Ford Motors Escapes Lawsuit Despite Defective Airbags

Ford Motors Escapes Lawsuit Despite Defective Airbags

Originally Published March 4, 2015

Howard and Barbara Piltch rested in a ditch by the side of the road after sliding into a patch of black ice, ricocheting off a wall, and colliding with several trees. The car they were traveling in, a 2003 Mercury Mountaineer, advertised as safe, complete with advanced front and dual side airbags. In this instance, rather than airbag enhancement, the only "advancement" Ford made was to the injuries sustained by the Piltches when the air bags failed to deploy.

While recovering from several broken vertebrae and neurological injuries, the Piltches filed suit under the Indiana Products Liability Act (IPLA) against Ford Motor Company complaining the defective airbags enhanced those injuries. Ford moved for summary judgment, arguing the Piltch’s could not prove, 1) the airbags were in fact defective, nor 2) the defective air bags facilitated the worsening of the injuries. Summary judgment was granted and upheld by the Seventh Circuit on the grounds that proximate cause could not be established without an expert testimony report.  

The Piltches sought to persuade a jury under the doctrine of Res Ipsa Loquitur. To bring a claim under the doctrine of res ipsa loquitur, the Piltches were required to show that the injuring instrumentality (Mercury Mountaineer) was in the exclusive control of the defendant at the time of injury. Since the vehicle was under the control of the plaintiff, a defective product liability suit was pursued under the same doctrine. The doctrine of res ipsa loquitur may be applied in “rare instances” where “circumstantial evidence may produce reasonable inferences [t]hat a jury may reasonably find that a defendant manufactured a product containing a defect.”

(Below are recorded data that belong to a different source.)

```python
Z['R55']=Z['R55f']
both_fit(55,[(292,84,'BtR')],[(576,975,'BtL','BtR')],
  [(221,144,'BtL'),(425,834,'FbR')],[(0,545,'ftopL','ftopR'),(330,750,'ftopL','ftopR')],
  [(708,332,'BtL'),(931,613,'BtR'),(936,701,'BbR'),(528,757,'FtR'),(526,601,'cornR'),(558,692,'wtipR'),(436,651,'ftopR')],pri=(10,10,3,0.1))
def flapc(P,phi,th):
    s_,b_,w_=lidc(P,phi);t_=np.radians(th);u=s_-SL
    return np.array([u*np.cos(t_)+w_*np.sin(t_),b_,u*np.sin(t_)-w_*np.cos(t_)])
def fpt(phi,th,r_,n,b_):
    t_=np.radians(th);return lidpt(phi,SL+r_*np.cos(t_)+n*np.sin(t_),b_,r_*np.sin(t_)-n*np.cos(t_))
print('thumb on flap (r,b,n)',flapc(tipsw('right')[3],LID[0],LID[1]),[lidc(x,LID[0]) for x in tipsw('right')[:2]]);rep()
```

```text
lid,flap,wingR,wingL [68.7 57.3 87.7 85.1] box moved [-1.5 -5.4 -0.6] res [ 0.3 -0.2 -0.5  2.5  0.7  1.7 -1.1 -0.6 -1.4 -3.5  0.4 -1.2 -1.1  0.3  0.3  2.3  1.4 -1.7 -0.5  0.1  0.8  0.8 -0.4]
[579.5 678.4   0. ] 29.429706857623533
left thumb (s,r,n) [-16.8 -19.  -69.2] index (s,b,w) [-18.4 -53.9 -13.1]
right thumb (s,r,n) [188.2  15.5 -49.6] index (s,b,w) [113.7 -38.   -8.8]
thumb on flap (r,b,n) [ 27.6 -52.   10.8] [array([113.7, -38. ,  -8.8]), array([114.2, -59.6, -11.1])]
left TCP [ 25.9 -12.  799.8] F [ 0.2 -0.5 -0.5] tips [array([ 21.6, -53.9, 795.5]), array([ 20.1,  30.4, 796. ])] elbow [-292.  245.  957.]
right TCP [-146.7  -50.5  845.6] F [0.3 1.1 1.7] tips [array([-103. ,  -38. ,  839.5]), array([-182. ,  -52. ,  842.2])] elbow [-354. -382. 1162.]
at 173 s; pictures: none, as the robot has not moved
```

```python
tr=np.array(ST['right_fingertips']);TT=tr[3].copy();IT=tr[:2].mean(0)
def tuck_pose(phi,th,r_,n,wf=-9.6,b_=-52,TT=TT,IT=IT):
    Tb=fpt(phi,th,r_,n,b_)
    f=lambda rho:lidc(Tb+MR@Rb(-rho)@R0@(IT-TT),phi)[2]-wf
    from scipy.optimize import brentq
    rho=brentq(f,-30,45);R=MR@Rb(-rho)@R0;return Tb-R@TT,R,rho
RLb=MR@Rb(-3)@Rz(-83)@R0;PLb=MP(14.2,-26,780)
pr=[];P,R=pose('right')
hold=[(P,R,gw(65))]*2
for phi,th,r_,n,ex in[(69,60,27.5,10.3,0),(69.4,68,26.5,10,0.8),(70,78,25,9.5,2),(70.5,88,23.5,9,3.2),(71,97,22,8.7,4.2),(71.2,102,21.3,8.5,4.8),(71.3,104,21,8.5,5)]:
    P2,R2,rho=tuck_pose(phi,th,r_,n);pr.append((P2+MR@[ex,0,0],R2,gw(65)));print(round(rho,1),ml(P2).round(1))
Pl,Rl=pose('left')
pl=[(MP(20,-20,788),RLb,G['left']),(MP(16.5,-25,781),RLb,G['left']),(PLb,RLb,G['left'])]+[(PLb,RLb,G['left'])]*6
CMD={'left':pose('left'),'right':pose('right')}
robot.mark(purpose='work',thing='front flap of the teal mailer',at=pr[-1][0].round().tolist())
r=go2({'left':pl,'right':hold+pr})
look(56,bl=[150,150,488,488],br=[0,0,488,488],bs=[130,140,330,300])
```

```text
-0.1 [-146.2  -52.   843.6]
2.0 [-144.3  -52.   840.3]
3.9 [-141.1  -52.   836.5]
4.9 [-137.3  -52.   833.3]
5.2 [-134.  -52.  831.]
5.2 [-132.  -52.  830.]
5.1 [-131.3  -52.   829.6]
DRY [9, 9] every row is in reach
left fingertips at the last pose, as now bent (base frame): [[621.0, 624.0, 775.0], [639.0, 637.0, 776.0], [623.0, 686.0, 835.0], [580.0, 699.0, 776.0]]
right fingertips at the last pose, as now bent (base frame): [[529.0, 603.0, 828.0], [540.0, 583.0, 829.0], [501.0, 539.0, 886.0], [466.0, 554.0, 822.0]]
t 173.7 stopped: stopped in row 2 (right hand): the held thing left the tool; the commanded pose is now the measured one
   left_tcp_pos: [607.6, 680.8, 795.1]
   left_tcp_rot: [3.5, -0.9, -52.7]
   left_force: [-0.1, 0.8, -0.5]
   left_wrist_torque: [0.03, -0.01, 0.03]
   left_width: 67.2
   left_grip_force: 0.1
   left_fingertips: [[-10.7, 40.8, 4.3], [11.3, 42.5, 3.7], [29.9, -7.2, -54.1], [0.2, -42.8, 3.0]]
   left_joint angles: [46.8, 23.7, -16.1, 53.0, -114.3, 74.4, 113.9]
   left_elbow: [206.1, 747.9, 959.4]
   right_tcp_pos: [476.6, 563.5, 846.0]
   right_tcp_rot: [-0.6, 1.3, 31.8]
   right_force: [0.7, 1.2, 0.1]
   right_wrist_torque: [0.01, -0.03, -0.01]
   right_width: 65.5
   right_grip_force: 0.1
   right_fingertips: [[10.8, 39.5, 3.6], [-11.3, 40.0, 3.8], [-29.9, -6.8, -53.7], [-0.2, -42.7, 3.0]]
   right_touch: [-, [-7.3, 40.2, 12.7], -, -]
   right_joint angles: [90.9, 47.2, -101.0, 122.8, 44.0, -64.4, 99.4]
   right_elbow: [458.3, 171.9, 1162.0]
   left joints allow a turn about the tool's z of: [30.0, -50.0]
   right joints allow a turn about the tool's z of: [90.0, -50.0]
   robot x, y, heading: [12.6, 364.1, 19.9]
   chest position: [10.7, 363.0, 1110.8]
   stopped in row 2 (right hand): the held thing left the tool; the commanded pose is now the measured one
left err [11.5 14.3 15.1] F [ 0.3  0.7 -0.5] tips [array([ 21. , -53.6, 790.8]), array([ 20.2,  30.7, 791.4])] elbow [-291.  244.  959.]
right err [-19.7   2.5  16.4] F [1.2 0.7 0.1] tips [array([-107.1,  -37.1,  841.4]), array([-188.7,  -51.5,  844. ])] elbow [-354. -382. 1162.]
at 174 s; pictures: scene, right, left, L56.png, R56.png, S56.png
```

In Ford’s 48 page Scheduled Maintenance Guide for the 2003 Mercury Mountaineer the word “air bag” is found only once and it is written in connection to safety warning lamps. In contrast, while touting the vast safety features, in the 264 page Owner’s Manual, “air bags” receive seven pages of deference in the Safety subsection. This manual informs drivers to immediately have their car serviced should the air bag light illuminate. According to the opinion, the Piltches air bag light never illuminated, indicating a need for servicing the Mountaineer’s air bag system.

According to the safety subsection on air bags in the Owner’s Manual, “[D]uring a crash, the Restraints Control Module activates both stages of the dual-stage air bag supplemental restraints based on crash severity and occupant conditions.” Was the severity of the Piltches crash in question? Ricocheting off walls and then bouncing from tree to tree describes a crash involving the most severe of forceful impacts imaginable. Thus, a reasonable person could infer that the Piltches crash severity would necessitate an airbag deployment.

The ruling of the Seventh Circuit in upholding summary judgment barred the Piltches from ever recovering for their injuries. Was justice served?

Airbags are expected to deploy upon severe impact. In fact, Ford advertised as much. This expectation is evidenced by generous discounts allotted by car insurance providers for cars equipped with airbags. Not all car owners are familiar with performing repairs, hence the light to signal potential danger to drivers. Hiring auto mechanics to conduct standard or complex repairs is standard. Those lacking specialized knowledge or experience with automobiles outside of daily operation for commuting, tend to entrust these car maintenance duties – like repairing defective airbags, to a mechanic.

Automobiles are not equivalent to IKEA furniture. They are not purchased with any reasonable expectation of missing parts or negligible assembly. Rather, automobiles are purchased with the expectation that all safety features are not only fully in tact but also properly functioning.

An underwhelming presentation of the defect in the airbags was a crucial mistake. Ultimately, claiming that a multi-billion dollar corporation has manufactured a defective product while failing to produce expert testimony to support the claim of defect may consequently prove futile for the Piltches. But the question the court should have considered prior to ruling is: Does the law require a plaintiff to produce expert testimony to prove liability under the IPLA? The Indiana Code covering IPLA remains silent on the production of expert testimony reports. As such, the Court established a rather draconian precedent when ruling the Piltches could not prove proximate cause using only circumstantial evidence.

According to the court, “a lay jury would be unable to discern from circumstantial evidence whether another air bag design could have prevented the injury.” The Court’s position on the capacity of lay juries appears untenable. Accident reconstruction and similar evidence would inevitably be revealed during the course of litigation. Skepticism regarding the sophistication of jurors may not have been in the interest of justice.

Hasty judicial interference resulted in a broken back, brain damage, and a lifetime of healing wounds that will never receive a proper examination in court before a jury.